The Prinos project stands out in a European context where permitting remains a bottleneck. It is the first CO₂ storage development in the Mediterranean to secure both environmental and storage permits, and one of a limited number across Europe to reach that stage. Its inclusion on the European Union’s Projects of Common Interest list and access to funding from the Connecting Europe Facility and Greece’s Recovery and Resilience Facility reflect its strategic role in regional decarbonization planning.

Kent’s FEED scope focuses on the design of an integrated CO₂ handling and storage system centered around the Prinos basin in Northern Greece. The infrastructure will receive liquefied CO₂ transported by ship from dispersed industrial emitters, underscoring a growing reliance on maritime logistics to aggregate emissions in regions without dense pipeline networks. At the onshore Sigma plant near Kavala, the CO₂ will be temporarily stored and conditioned before being pumped through a new subsea pipeline to an offshore injection platform.

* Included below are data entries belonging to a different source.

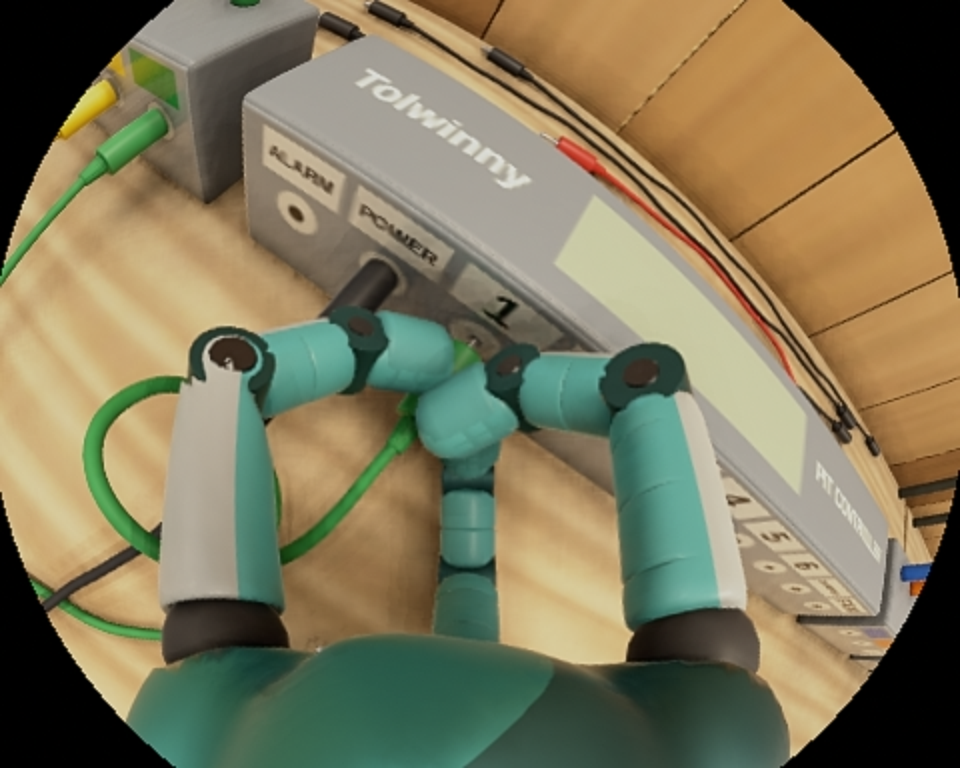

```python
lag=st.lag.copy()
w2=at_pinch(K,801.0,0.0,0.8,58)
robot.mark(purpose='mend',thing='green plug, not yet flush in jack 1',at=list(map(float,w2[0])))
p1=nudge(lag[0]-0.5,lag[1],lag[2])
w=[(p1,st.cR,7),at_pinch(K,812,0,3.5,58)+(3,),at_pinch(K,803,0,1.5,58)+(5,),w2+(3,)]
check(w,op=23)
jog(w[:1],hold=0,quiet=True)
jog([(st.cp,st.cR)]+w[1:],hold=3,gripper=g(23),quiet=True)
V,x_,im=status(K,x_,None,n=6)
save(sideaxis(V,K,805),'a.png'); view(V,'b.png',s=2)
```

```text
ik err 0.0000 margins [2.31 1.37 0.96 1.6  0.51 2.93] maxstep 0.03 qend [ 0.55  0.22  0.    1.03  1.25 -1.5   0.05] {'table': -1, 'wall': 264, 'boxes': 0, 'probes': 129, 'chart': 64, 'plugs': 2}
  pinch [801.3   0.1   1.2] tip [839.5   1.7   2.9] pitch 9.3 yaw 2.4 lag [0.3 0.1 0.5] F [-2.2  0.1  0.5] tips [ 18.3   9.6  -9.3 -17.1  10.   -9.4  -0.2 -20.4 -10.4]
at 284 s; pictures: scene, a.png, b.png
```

The storage concept utilizes a saline aquifer beneath the existing Prinos hydrocarbon reservoir, reflecting a broader European trend toward repurposing legacy oil and gas infrastructure for carbon storage. This approach can reduce development timelines and capital expenditure, but it also introduces technical and regulatory complexities related to long-term monitoring, reservoir integrity, and liability frameworks.

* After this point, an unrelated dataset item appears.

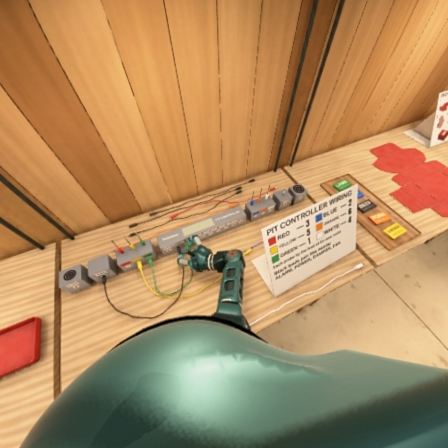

At 2.8 million tonnes annually, the planned capacity remains modest relative to Europe’s projected carbon capture needs. The European Commission has indicated that hundreds of millions of tonnes of CO₂ storage capacity will be required annually by mid-century to meet climate targets. This creates a scaling challenge, particularly in regions like Southern and Eastern Europe where storage projects are still in early stages compared to the North Sea basin.

The reliance on ship-based CO₂ transport highlights both flexibility and constraints. Maritime solutions allow access to storage sites across national boundaries, but they introduce additional costs and logistical dependencies compared to pipeline networks. For emitters in Southeastern Europe, where industrial clusters are less concentrated, this model may be necessary to unlock early CCS deployment, though its economic competitiveness will depend on carbon pricing and policy support.

The Prinos project’s progress also reflects a broader shift in EU funding priorities toward enabling cross-border carbon infrastructure. By integrating shipping, onshore handling, and offshore injection, the development aligns with emerging CO₂ value chain models that aim to connect emitters without direct storage access to viable sequestration sites. However, the long-term viability of such systems will depend on consistent regulatory frameworks, stable funding mechanisms, and the ability to scale beyond initial demonstration volumes.